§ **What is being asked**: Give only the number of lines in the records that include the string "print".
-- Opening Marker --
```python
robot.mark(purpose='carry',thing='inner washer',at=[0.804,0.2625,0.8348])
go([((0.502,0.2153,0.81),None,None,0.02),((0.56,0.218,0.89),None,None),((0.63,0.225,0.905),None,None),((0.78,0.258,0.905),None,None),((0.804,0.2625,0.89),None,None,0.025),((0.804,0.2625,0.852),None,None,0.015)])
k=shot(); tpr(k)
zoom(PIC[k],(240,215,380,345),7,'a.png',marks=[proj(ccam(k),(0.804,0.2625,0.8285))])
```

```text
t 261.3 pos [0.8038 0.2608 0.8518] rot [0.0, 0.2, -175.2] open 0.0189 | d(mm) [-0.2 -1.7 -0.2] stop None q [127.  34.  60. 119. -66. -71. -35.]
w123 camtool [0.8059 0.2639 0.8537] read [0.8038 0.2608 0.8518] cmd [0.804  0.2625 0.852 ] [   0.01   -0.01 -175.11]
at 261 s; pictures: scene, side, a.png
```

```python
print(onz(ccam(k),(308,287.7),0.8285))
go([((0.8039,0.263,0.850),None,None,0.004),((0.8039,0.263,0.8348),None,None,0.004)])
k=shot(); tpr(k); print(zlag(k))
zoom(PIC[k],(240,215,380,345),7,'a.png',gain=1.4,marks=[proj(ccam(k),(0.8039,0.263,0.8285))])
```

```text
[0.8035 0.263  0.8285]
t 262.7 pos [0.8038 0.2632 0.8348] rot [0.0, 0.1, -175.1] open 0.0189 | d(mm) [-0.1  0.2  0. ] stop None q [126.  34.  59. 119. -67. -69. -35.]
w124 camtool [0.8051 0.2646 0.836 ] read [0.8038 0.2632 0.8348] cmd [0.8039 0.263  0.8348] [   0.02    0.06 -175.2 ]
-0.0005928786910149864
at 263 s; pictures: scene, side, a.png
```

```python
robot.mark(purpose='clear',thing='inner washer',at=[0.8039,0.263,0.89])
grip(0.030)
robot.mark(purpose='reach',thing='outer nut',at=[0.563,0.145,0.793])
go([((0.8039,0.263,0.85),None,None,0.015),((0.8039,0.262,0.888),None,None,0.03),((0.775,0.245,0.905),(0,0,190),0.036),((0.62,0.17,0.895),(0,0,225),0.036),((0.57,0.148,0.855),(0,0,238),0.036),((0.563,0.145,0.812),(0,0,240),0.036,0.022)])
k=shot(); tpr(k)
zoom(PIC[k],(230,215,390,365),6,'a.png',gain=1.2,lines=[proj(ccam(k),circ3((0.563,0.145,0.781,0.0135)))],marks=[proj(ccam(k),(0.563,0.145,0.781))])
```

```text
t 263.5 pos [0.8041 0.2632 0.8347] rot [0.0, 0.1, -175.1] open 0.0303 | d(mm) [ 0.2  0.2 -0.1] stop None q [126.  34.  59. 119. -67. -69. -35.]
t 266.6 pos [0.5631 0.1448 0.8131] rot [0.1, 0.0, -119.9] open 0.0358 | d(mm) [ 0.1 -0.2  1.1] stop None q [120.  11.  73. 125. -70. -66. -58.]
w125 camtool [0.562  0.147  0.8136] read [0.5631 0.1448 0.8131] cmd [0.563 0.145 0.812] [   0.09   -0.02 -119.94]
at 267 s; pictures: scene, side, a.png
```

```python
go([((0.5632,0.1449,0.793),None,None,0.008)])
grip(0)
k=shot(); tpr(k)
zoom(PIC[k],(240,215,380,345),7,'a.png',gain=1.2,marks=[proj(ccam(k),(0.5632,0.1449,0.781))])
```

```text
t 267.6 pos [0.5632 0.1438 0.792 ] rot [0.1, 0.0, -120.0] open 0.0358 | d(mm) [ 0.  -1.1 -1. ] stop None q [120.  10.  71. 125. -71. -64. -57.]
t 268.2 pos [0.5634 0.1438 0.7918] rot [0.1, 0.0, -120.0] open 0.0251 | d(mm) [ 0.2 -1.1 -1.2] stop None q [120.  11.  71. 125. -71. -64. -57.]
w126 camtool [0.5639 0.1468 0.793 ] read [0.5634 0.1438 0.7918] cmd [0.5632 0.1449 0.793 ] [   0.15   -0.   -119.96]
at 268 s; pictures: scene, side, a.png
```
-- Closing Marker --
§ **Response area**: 2